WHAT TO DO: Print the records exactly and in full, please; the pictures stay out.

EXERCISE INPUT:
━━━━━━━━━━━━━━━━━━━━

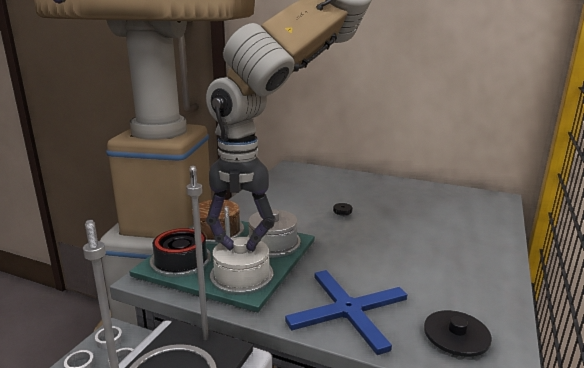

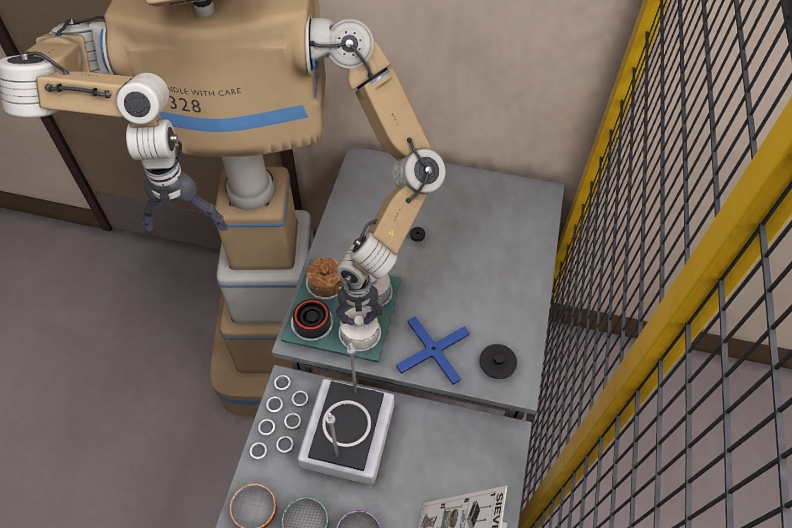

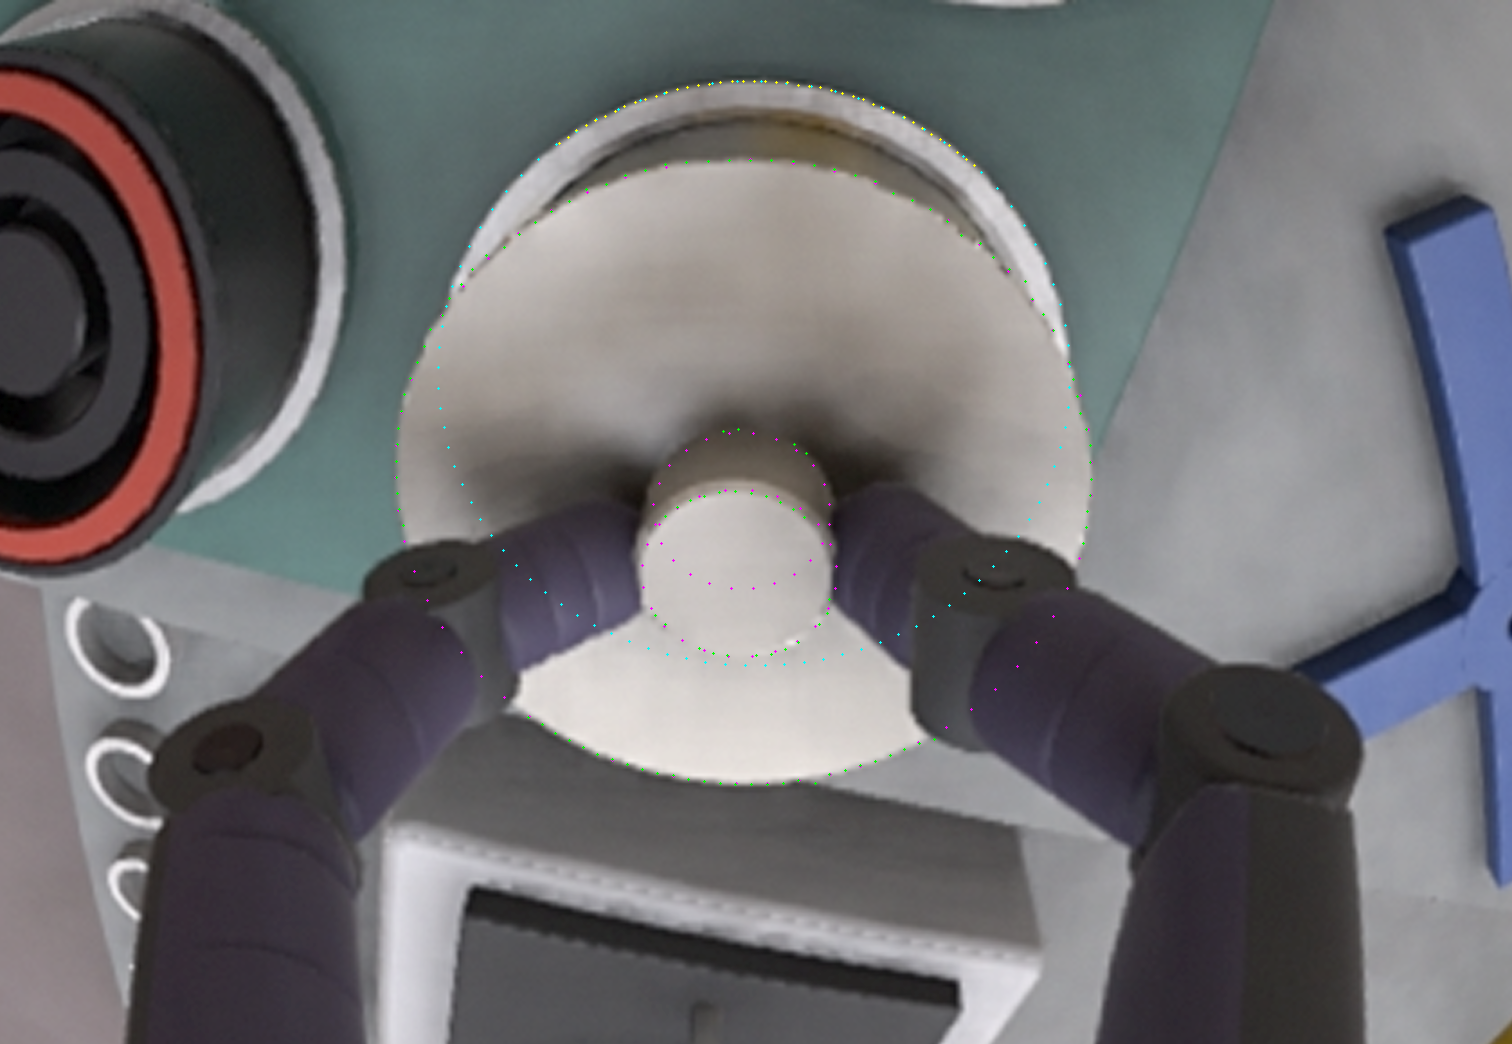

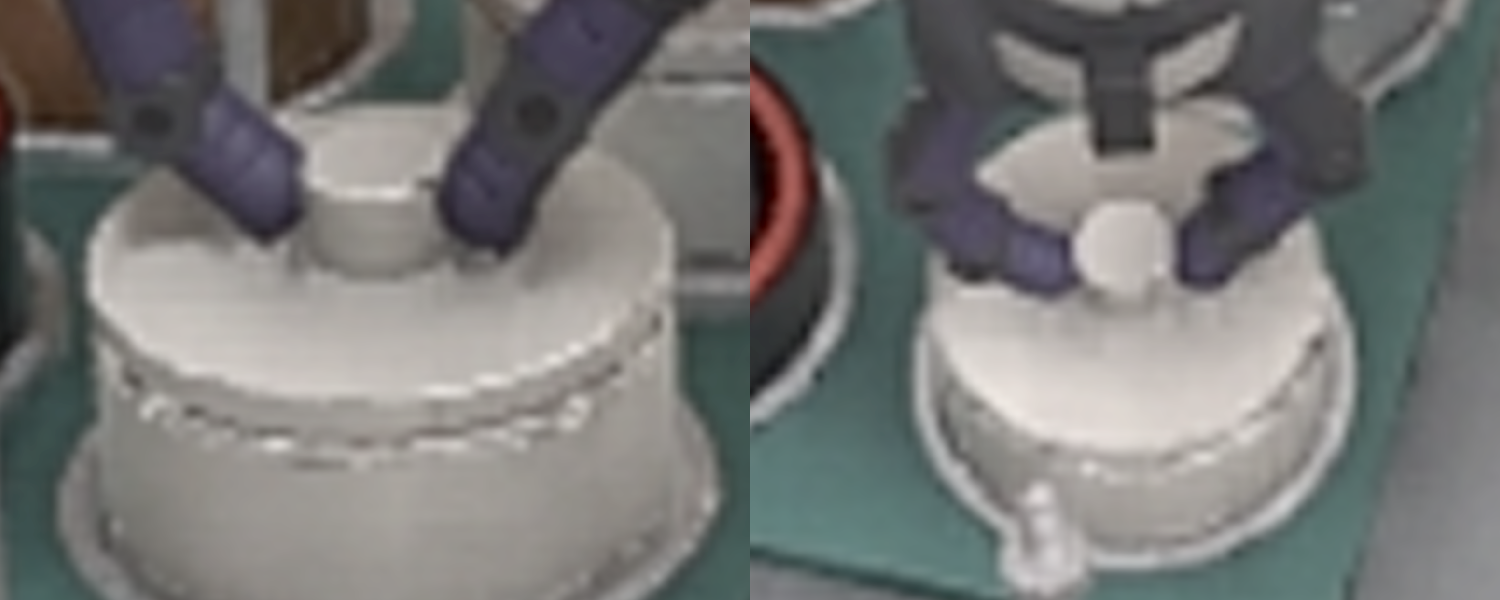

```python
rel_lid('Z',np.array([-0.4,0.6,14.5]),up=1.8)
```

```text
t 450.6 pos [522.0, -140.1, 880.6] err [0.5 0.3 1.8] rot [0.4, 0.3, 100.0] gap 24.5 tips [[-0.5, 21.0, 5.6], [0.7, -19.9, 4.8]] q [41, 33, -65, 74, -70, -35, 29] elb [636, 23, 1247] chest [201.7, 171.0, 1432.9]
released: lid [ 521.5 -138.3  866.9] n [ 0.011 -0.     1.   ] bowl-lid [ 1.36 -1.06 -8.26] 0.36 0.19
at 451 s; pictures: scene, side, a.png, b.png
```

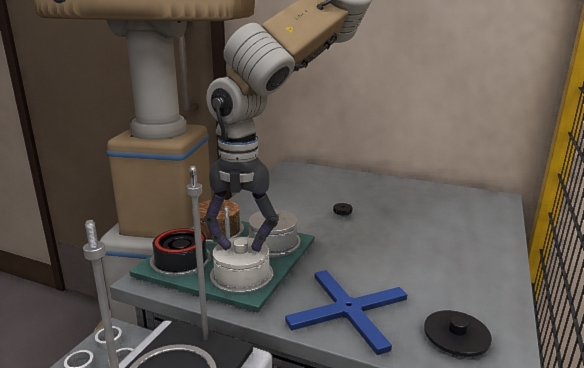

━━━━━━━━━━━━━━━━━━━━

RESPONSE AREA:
```python
rel_lid('Z',np.array([-0.4,0.6,14.5]),up=1.8)
```

```text
t 450.6 pos [522.0, -140.1, 880.6] err [0.5 0.3 1.8] rot [0.4, 0.3, 100.0] gap 24.5 tips [[-0.5, 21.0, 5.6], [0.7, -19.9, 4.8]] q [41, 33, -65, 74, -70, -35, 29] elb [636, 23, 1247] chest [201.7, 171.0, 1432.9]
released: lid [ 521.5 -138.3  866.9] n [ 0.011 -0.     1.   ] bowl-lid [ 1.36 -1.06 -8.26] 0.36 0.19
at 451 s; pictures: scene, side, a.png, b.png
```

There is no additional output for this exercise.